Firing regularity control of single neuron based on closed-loop ISI clamp

Abstract

Abstract In this paper, a method of closed-loop interspike interval (ISI) clamp based on a computational model of single neuron is proposed. This method consists of a highly nonlinear filter-the Unscented Kalman Filter (UKF), on-line calculation of ISI response feature, and a feedback loop of controlling regularity of ISI. The regularity of ISI can be control by Proportional-Integral type iterative learning control (PI-type ILC) algorithm, and then the accuracy of calculating phase response curves (PRCs) is improved. Moreover, UKF can be suitably fitted into the proposed control frame to estimate hidden electrophysiological properties of a single neuron from membrane potentials and conduct electrophysiology analysis.
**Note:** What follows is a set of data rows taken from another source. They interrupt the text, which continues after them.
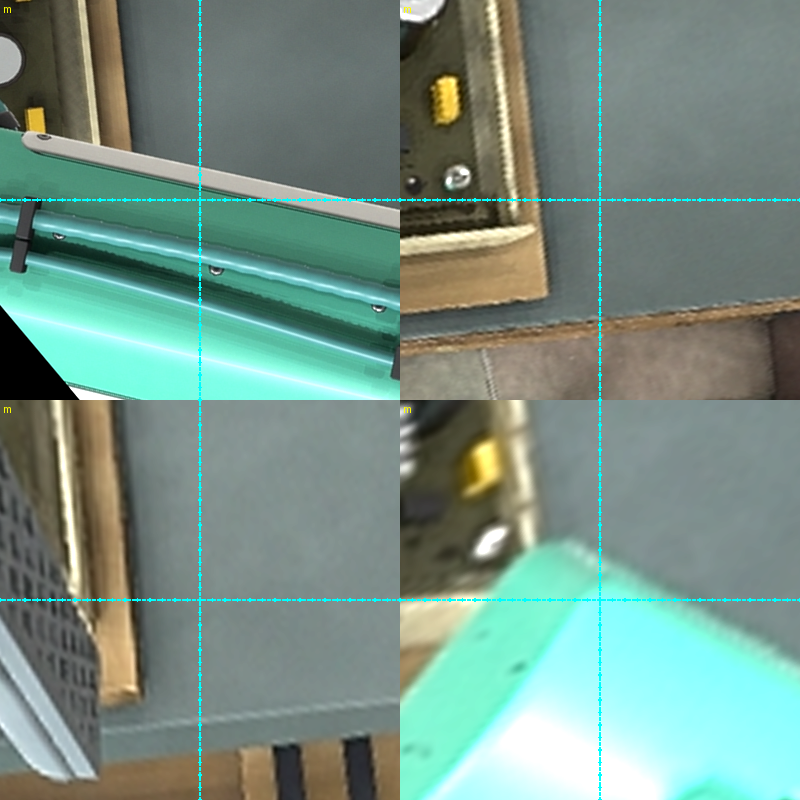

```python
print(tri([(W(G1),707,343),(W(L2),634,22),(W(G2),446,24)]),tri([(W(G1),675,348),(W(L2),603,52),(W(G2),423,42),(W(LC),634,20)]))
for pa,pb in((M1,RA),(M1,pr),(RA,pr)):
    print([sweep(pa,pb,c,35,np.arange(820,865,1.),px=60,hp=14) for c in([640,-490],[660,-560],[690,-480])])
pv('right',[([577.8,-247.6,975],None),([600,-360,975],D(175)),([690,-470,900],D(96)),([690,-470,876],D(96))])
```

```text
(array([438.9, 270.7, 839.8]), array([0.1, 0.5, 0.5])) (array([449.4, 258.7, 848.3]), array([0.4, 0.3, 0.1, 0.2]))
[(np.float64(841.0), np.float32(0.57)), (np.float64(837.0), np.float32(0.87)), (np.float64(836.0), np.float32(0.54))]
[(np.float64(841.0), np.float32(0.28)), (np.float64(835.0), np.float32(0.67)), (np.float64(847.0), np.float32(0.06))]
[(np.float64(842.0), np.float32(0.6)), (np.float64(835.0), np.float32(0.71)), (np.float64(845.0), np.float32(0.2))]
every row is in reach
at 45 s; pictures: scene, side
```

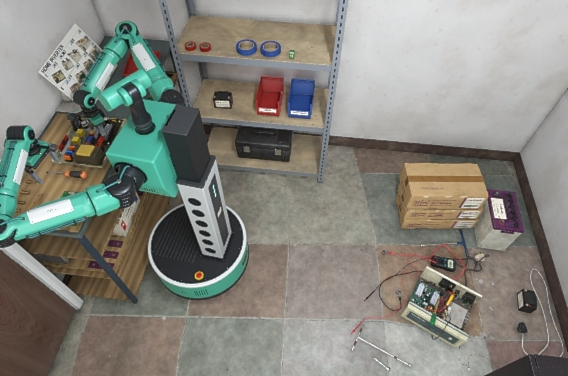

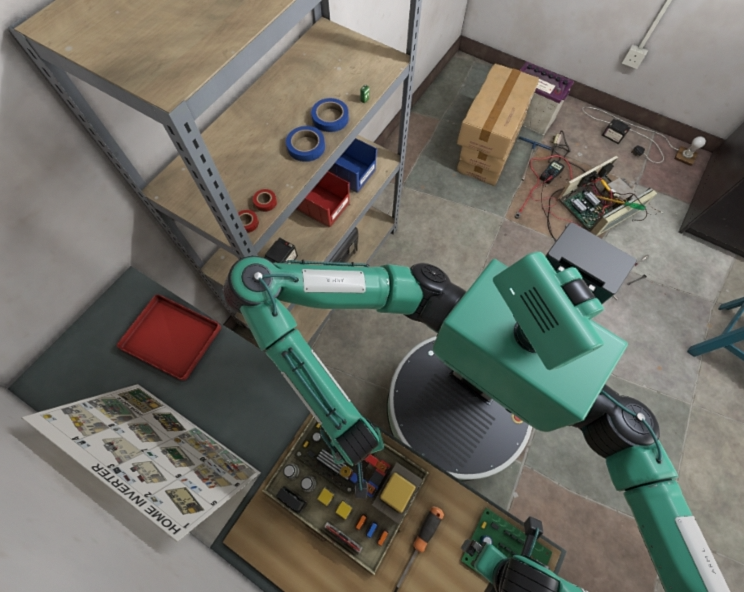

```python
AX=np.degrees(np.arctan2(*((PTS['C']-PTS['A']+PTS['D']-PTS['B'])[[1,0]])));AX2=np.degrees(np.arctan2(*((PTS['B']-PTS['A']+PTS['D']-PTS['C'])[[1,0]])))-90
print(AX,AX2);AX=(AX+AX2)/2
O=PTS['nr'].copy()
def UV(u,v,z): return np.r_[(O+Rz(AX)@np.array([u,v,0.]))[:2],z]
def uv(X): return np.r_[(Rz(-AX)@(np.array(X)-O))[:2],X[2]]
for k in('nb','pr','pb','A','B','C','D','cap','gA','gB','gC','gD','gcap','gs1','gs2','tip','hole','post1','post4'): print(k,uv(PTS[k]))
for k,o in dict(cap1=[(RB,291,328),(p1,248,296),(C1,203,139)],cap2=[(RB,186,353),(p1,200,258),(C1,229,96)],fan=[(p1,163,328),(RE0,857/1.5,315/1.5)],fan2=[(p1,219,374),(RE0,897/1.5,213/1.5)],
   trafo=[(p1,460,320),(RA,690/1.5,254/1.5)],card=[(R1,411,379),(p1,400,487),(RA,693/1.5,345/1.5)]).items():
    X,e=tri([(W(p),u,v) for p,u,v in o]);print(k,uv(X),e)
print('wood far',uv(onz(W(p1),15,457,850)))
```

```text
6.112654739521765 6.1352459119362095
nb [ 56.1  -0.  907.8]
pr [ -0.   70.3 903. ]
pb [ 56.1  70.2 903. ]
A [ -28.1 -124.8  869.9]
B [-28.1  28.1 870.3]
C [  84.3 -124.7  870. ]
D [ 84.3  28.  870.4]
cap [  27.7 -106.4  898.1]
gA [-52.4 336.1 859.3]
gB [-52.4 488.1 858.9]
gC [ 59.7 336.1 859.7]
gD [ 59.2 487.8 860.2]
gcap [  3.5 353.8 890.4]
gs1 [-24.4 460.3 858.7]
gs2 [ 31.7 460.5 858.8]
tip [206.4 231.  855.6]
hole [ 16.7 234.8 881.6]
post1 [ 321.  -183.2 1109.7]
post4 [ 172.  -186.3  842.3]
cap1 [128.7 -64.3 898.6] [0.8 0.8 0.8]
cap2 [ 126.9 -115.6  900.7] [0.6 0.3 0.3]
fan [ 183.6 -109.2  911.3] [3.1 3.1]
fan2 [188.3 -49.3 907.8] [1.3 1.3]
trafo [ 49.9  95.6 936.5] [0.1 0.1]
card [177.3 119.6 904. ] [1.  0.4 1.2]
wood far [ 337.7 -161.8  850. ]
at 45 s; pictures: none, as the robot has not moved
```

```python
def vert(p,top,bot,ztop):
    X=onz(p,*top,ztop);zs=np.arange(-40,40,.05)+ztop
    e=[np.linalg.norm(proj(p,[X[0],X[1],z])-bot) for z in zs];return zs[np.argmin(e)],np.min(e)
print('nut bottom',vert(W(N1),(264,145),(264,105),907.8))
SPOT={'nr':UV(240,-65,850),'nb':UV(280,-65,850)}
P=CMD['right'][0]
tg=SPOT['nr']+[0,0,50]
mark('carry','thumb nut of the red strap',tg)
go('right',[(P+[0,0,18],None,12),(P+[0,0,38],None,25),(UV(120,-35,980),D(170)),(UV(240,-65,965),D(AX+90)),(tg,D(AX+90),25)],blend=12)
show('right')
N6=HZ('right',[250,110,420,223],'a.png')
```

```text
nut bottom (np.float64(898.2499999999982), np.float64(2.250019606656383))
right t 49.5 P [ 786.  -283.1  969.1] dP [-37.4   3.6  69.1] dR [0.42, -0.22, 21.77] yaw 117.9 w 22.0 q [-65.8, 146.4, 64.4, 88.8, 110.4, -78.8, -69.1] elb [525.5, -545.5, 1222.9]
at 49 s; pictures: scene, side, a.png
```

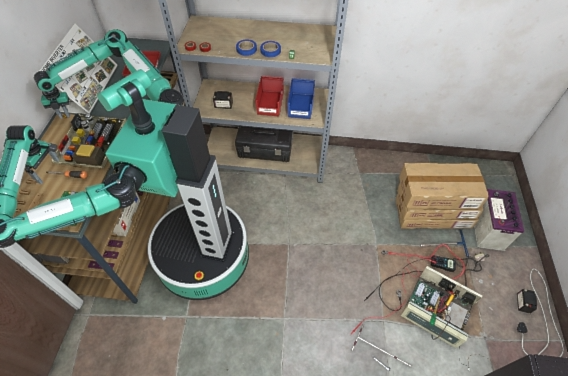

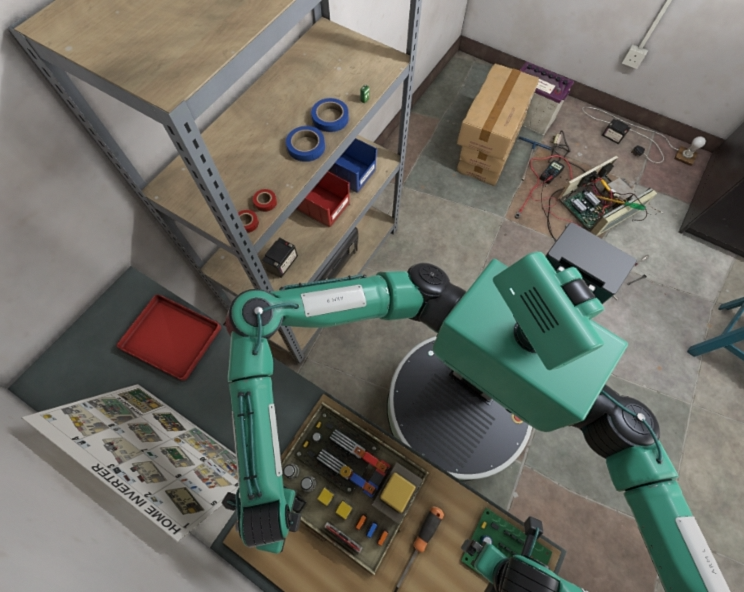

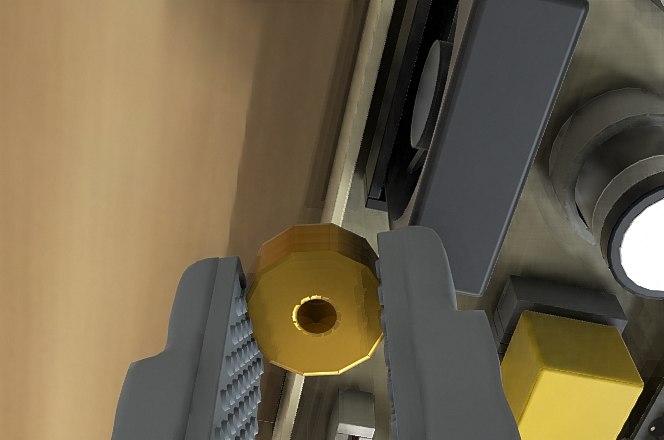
The computational simulation is carried out on the Hodgkin-Huxley (HH) model in the presence of noise to verify the performance of closed-loop ISI clamp in controlling firing regularity of neurons. The Pinsky-Rinzel (PR) model is also used to conduct electrophysiological experiment and qualitatively analyze the roles of certain electrophysiological properties of a single neuron in shaping different firing patterns. Simulation results show the efficiency of closed-loop ISI clamp in controlling firing regularity of neurons and the potential application in electrophysiological analysis.